How severe does this issue affect your experience of using Ray?
Low: It annoys or frustrates me for a moment.
Hello everyone,
my understanding of ray clusters is that one I started one with ray up cluster.yaml, the only ways to shut it down is to run ray down cluster.yaml or to remove the resources somehow outside of ray.
Is there a way to shutdown a cluster once a job is done (in the sense that the VM is deleted/deallocated)?
My use case is that I occasionally will have jobs that run very long. The cluster should only exist for the runtime of the job and then remove itself. One option would be to just remove the head node if it is idle for too long, however I could find that option only for the workers.
Is that possible in any way?
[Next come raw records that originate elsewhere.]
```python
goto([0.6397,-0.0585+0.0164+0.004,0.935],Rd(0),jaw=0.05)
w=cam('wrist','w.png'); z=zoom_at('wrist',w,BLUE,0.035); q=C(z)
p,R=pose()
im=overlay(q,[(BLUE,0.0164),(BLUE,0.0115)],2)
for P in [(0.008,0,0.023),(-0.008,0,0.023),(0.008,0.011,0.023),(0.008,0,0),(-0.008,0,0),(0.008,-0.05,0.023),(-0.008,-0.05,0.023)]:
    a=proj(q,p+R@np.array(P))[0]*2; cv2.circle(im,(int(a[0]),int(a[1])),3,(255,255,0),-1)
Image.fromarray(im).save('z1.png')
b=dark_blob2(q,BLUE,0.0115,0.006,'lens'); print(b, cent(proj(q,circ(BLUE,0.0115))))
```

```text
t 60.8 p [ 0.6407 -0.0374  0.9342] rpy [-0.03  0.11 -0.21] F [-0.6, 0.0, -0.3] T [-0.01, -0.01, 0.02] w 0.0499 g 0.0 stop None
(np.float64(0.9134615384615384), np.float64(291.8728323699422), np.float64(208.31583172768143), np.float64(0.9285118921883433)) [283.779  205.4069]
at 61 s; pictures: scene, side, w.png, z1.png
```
Ideally just with ray, but if there is an option e.g. with Kubernetes that would also be okay.
If you’re looking for a quick and dirty solution, you can use ray submit --stop to run your job. That being said, the issue is that if the runner of that command dies, it won’t stop the cluster.
The battle hardened recommendation is to handle this with a workflow engine of your choice (e.g. Airflow).
In the kubernetes world, you could run your ray job submitter in a k8s job and have an operator teardwon the cluster when the k8s job completes successfully.
Is this something that will come at some point?
I would find it really useful, if ray internally had some way to fully tear down it’s cluster at the end of a script.
@M_S, as @Alex mentioned, we’re focusing on making HA easier to accomplish with KubeRay. We haven’t estimated a timeline for out-of-the-box HA, but these soon-to-come KubeRay improvements will be step towards that.